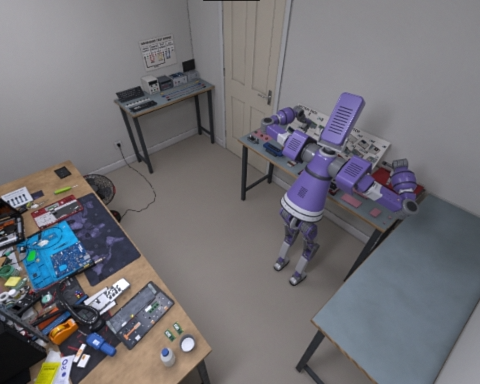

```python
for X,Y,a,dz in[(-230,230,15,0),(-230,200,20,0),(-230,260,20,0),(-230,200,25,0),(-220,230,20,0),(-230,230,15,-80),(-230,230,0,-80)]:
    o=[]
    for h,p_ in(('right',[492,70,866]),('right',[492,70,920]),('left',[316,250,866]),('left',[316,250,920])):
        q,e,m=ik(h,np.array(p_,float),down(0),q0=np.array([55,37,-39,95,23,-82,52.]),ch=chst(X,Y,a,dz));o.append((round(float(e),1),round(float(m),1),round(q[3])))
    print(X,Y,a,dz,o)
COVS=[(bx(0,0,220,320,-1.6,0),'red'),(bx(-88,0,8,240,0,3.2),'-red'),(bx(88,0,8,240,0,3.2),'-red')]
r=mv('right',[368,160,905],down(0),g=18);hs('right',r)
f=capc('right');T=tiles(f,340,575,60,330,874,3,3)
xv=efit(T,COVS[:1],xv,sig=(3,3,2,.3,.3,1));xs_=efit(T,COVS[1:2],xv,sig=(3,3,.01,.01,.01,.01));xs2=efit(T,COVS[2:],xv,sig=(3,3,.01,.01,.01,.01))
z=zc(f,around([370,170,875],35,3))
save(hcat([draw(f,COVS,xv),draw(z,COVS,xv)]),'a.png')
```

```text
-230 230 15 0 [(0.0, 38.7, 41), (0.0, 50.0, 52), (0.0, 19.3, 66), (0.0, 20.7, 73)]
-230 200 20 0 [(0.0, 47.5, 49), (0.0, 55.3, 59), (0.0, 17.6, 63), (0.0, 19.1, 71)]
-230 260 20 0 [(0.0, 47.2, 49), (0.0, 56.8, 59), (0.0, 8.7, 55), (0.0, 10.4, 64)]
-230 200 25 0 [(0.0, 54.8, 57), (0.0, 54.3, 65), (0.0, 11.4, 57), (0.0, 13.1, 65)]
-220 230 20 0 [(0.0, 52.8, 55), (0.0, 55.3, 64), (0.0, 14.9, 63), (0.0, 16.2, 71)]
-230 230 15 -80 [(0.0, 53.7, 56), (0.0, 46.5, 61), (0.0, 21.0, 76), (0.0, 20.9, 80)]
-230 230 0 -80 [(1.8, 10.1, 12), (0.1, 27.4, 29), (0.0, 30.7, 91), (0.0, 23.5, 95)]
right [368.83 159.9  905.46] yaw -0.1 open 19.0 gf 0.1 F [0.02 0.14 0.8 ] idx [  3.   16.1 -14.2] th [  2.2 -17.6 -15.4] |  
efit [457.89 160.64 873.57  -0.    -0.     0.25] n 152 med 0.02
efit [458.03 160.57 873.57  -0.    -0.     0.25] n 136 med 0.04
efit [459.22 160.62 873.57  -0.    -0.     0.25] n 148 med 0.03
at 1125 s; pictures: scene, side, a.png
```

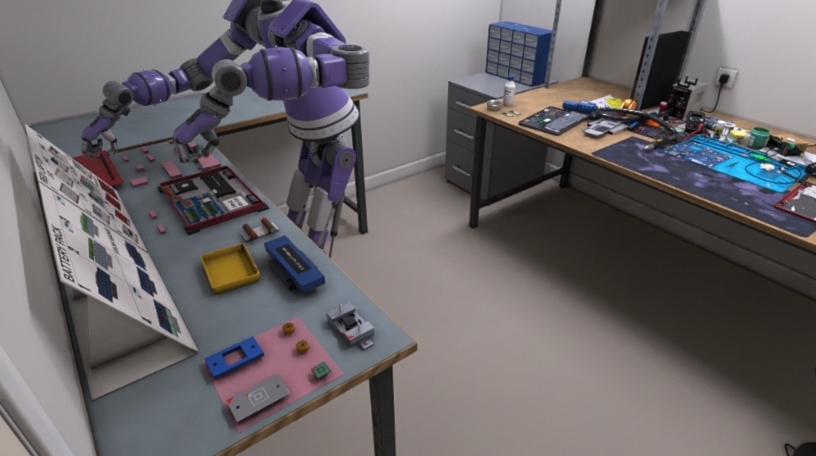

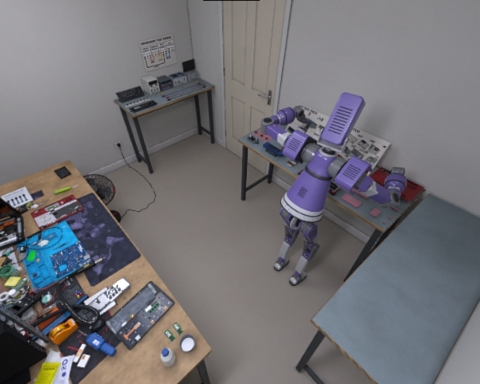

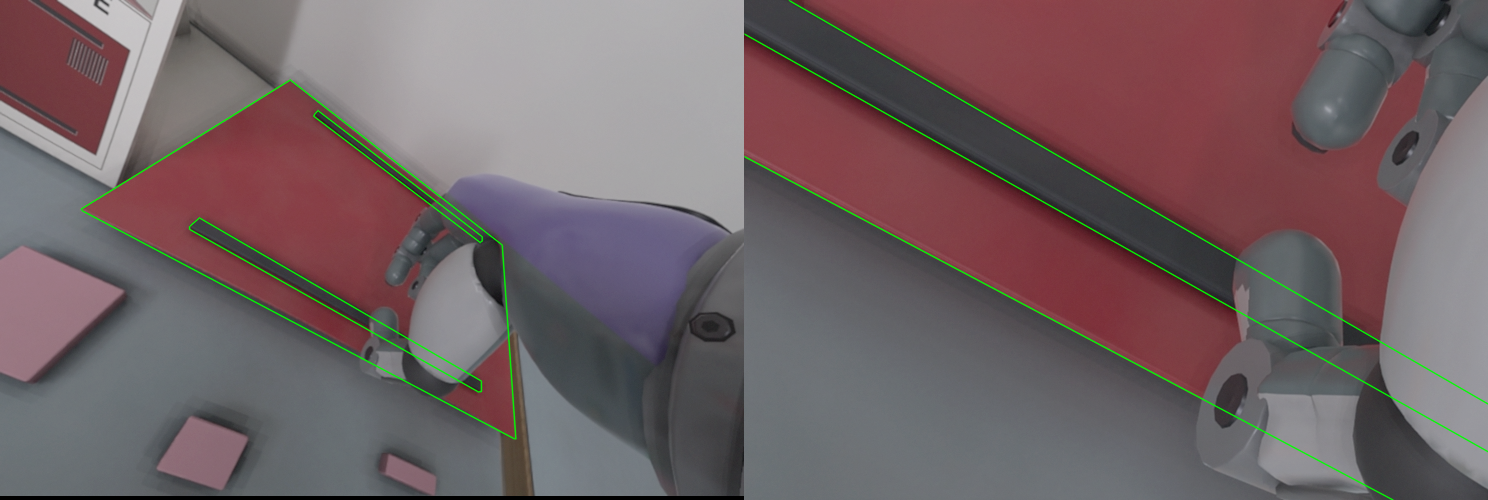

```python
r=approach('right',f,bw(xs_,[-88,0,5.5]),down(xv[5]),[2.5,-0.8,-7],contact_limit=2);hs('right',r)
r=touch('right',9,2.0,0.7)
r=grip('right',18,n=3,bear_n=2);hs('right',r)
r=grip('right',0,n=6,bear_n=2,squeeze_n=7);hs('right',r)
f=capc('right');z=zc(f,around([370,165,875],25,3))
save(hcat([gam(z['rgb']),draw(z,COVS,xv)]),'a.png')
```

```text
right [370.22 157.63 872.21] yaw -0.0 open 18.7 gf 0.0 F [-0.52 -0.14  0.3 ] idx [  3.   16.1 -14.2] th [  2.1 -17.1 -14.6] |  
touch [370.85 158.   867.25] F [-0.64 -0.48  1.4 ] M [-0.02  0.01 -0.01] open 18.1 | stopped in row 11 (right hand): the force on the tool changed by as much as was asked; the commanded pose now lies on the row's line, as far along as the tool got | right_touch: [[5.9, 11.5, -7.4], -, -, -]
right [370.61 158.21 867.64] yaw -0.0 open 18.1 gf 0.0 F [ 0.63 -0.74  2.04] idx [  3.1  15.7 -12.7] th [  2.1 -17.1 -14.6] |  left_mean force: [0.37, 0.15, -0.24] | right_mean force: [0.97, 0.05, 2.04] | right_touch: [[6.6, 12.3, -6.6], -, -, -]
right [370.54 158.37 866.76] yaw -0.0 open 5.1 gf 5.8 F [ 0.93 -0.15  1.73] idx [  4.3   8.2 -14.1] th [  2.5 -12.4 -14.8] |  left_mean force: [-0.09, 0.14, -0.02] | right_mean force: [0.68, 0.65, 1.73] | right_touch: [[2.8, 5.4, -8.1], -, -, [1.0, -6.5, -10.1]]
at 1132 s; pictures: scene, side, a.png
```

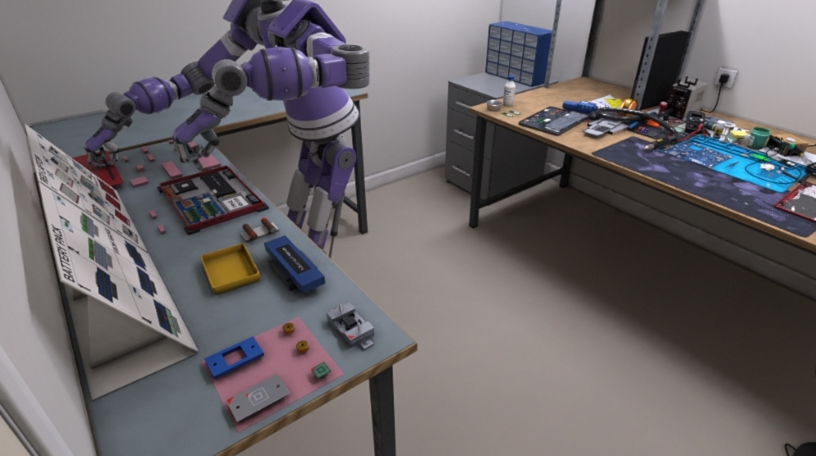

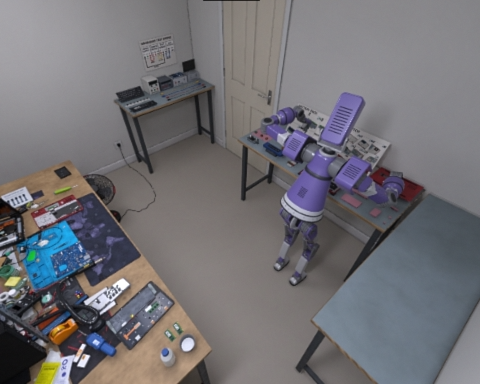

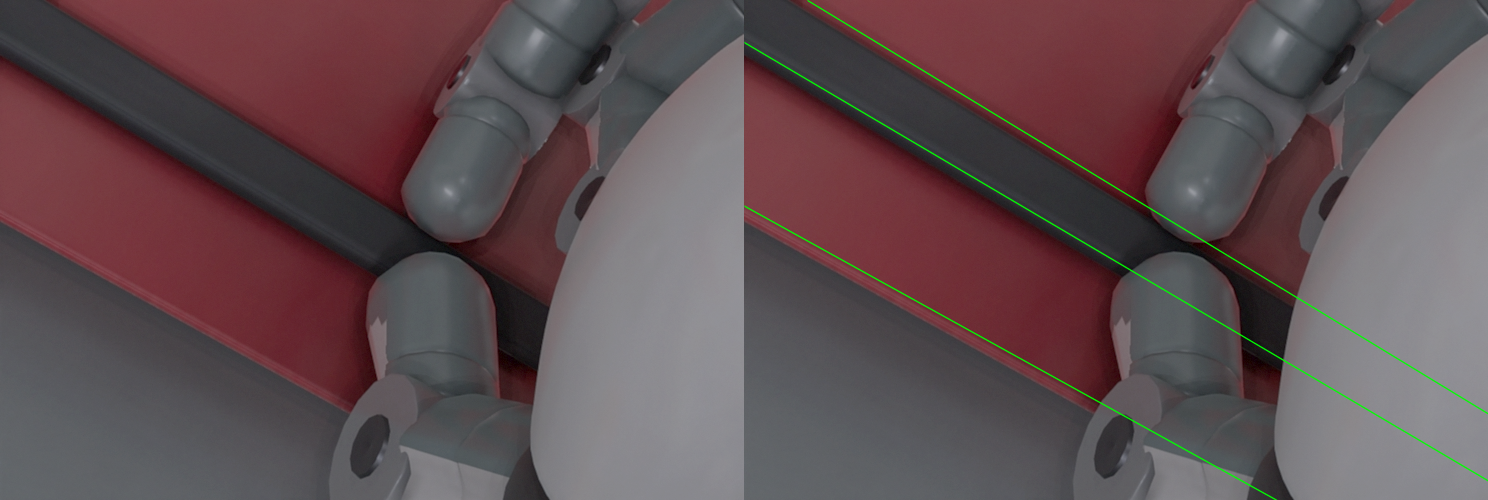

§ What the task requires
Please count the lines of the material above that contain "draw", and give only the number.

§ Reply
2